Who needs organized religion?


I have often heard people say: "I am spiritual, but not religious."

My understanding of why people say this is because they see the value of spirituality, but also the reality of the faults of the religious organizations with which they have contact.

To offer full disclosure, I am a priest. It is my job to be both spiritual and religious, but I chose this profession in part because I believe in organized religion.

Here are a couple of benefits I see to organized religion: organized religion offers guidance in spirituality, and engaging with it provides an opportunity for spiritual growth.

Organized religion offers guidance in spirituality.

Religious organizations exist to help people with spirituality. One way to view religion is as a spiritual path. To progress in spirituality, you must choose a path. Without an organization, a person must wander in the woods and see if he can find the path and manage to stay on it without any guidance. Organized religions offer the value of being able to pass along awareness of the dangers and also the great views that come when one walks the path.

An organization offers the guidance and wisdom of many people. This shared wisdom is of greater value than any one individual mentor could ever offer. Your view can benefit from being challenged and improved by many minds.

Engaging with organized religion provides an opportunity for spiritual growth.
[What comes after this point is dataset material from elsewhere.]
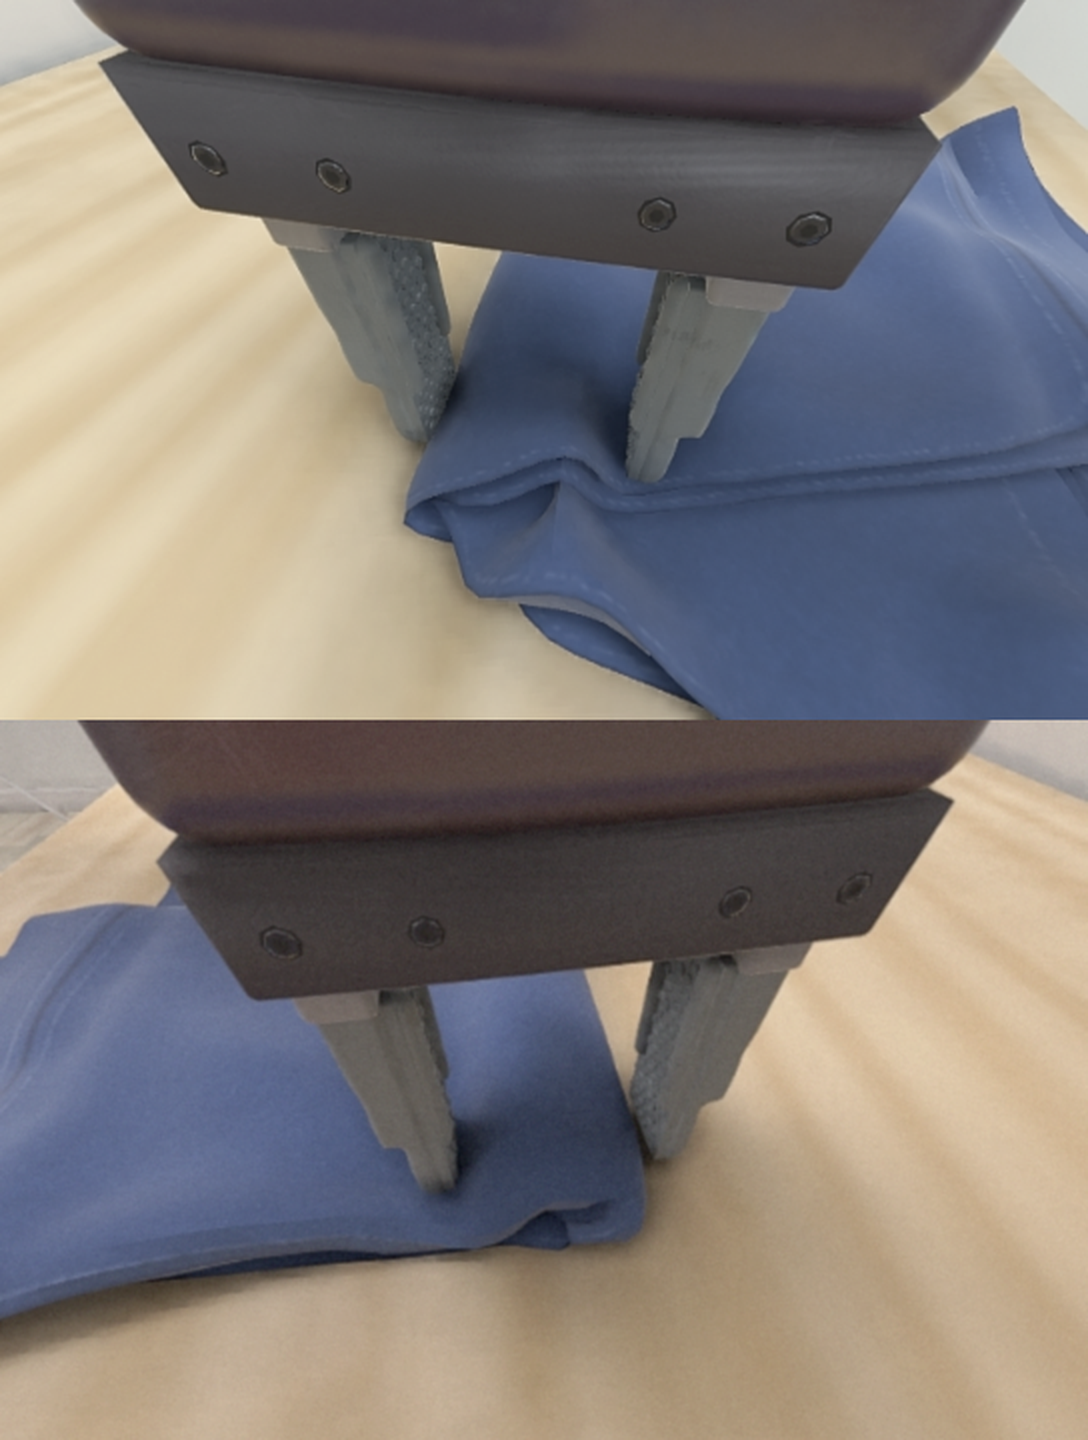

Social tension is often an uncomfortable thing, and yet without tension you lose an opportunity to grow. To try to gain strength without some form of resistance is impossible. To try to play a musical instrument without the vibration of some tension is impossible. The tension caused by trying to work with others creates the opportunity for spiritual growth, which in turn creates the opportunity for harmony that would otherwise be impossible.

To take your opinion away from an organization leaves it at the mercy of those who disagree with you. To stay engaged with an organization forces you to come to terms with the tension between individual desires and the good of the whole community.

I invite you to engage with an organized religion because I firmly believe you and the organization will benefit.

So why choose one religion over another?

Why would you use Windows 98 when you could use Windows 7? Why use a commodore when you could use an iPad? I am admittedly biased, but generations of religion ought to improve, they ought to add more to what was before and deal with some of the serious drawbacks of what came before. The claim for the New Church is that we have a new generation of the religious organizations—a new revelation that offers more and helps us deal with some of the drawbacks of the previous approaches. Not that the previous religions are good for nothing or that there isn't much to be learned by exploring them or that those who use them don't get tremendous benefit, but if God has more to say, isn't it worth going with the latest?